I contacted their excellent archivist, Sandra, and asked if it was possible for someone to take a look at the book, and if there was anything with Emmett’s name on it, could someone copy the page, and to please let me know how much they would need for the job.

Well, she got back to me the same day, said, yes, there are some pages that mention him, yes, we can prepare a .pdf of the pages for you, and no, there’s no charge.

They sent me the file the SAME DAY.

Aren’t archivists the most awesome people? God bless them!


So, I looked at the pages, and at first glance, there isn’t a lot of content about Emmett, but, there is some very useful information here, anyway.

For instance, the minutes provide the dates where Emmett was attending meetings of the society, and, information about  his dues (his standing in the society was dictated by the amount he had to pay). So, this helps me track where he was at certain points during the year.

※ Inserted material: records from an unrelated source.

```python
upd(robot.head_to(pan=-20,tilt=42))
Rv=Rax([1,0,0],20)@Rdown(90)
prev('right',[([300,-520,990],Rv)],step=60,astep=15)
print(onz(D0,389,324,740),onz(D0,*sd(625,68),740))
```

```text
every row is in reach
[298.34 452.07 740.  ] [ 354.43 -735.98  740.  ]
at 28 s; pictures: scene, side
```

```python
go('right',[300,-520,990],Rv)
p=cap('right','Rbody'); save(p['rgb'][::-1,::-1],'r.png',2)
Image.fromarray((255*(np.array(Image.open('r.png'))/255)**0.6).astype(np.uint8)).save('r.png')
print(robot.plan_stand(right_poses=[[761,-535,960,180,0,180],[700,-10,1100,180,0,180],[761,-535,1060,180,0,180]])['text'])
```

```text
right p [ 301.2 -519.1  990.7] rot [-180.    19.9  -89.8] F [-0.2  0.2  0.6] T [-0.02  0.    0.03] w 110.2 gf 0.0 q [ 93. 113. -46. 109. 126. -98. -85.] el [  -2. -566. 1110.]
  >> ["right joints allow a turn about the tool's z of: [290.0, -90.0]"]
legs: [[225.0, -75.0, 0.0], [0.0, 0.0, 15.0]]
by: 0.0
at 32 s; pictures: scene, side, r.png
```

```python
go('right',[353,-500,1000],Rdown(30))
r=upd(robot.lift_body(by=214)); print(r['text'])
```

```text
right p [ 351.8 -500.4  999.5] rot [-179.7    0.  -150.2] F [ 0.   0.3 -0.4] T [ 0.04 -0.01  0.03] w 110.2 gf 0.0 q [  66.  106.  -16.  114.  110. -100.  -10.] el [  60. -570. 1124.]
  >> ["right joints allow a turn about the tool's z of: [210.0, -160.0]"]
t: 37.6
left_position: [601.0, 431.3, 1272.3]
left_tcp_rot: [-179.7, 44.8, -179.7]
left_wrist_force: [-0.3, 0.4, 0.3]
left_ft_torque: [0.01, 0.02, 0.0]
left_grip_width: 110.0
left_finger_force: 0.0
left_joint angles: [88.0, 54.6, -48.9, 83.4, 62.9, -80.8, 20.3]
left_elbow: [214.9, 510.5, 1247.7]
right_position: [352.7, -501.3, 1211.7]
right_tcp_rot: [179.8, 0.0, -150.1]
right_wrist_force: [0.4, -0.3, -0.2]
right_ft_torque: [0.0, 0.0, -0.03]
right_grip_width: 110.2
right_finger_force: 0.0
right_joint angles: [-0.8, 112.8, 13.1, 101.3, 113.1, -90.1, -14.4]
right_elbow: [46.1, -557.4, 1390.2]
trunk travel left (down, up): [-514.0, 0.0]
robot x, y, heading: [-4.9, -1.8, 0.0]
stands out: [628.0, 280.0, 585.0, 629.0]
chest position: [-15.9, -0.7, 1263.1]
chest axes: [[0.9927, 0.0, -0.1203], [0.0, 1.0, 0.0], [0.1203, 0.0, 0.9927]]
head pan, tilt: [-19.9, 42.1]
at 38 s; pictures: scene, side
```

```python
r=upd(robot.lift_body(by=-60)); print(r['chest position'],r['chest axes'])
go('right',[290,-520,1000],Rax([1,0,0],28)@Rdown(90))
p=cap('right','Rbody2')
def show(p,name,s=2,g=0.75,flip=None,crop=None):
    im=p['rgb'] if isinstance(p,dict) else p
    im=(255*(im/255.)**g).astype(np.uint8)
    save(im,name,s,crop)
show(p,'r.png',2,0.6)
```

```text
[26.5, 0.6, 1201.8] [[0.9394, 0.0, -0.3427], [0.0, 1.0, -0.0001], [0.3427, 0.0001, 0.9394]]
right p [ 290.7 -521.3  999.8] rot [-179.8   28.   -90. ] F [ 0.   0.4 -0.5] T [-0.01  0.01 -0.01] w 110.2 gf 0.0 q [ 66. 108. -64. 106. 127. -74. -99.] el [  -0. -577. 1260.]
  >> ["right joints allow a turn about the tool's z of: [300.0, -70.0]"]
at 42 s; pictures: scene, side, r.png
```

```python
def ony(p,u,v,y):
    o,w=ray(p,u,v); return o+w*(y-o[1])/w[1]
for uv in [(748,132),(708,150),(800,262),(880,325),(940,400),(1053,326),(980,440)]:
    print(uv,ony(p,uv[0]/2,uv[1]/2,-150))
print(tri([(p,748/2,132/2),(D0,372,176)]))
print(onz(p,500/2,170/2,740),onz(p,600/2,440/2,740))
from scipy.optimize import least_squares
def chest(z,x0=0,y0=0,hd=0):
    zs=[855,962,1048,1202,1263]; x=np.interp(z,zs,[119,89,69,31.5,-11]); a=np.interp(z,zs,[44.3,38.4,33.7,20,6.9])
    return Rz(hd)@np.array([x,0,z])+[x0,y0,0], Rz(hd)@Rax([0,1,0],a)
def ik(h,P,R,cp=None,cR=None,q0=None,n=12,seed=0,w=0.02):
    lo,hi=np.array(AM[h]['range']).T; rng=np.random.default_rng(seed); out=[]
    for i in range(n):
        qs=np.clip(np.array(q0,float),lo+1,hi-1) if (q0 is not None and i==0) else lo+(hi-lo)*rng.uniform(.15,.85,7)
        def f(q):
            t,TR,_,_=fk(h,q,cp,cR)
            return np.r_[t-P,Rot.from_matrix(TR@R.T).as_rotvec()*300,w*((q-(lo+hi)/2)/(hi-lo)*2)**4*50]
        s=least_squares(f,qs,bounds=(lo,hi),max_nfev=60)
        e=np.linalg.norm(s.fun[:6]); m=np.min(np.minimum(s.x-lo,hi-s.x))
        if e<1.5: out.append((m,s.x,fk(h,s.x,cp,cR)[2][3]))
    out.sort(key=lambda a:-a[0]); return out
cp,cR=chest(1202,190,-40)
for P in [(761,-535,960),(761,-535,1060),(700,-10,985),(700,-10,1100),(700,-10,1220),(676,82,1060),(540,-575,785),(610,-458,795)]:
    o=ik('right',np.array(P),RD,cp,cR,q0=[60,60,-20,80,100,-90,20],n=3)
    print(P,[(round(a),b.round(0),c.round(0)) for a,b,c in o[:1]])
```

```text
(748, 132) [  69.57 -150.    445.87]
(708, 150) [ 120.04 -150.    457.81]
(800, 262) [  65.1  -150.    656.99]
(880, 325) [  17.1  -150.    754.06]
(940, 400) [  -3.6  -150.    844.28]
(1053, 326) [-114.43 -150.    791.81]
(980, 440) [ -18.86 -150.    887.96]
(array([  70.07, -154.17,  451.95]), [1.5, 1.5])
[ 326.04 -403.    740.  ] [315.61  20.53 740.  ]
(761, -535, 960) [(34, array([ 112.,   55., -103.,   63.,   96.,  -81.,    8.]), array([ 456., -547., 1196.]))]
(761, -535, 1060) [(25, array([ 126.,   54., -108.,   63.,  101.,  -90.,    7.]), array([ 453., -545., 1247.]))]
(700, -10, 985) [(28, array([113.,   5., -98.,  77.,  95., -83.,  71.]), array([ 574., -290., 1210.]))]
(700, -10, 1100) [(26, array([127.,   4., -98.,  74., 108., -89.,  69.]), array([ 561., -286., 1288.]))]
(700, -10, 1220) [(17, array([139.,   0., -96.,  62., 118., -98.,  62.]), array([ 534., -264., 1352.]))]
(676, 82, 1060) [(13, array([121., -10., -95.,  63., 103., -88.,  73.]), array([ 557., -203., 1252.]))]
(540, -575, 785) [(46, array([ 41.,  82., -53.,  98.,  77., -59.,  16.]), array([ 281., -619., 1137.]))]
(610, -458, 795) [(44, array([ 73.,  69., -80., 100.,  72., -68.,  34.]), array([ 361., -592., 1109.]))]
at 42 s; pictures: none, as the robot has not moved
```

Also, there was this interesting little item about his membership in 1901 — apparently, he was supposed to be an active member that year, but, he didn’t return to school in January, 1901, for a variety of reasons out of his control. This information confirms a clue I had about why Emmett, who was gung-ho to get going in a legal career, would leave college when he was only a year into the curriculum. Yeah!

I have not had much time to work on Emmett’s story for about a week. The kids have been home a lot more lately — schools were closed for President’s Day, and then, we got hit with a lot of slush (snow and rain mixed) the next day — which meant no writing time.

And, my oldest daughter will be confirmed this weekend, and several family members will be staying with us over the next several days. It will be very busy around here; no time for writing, alas.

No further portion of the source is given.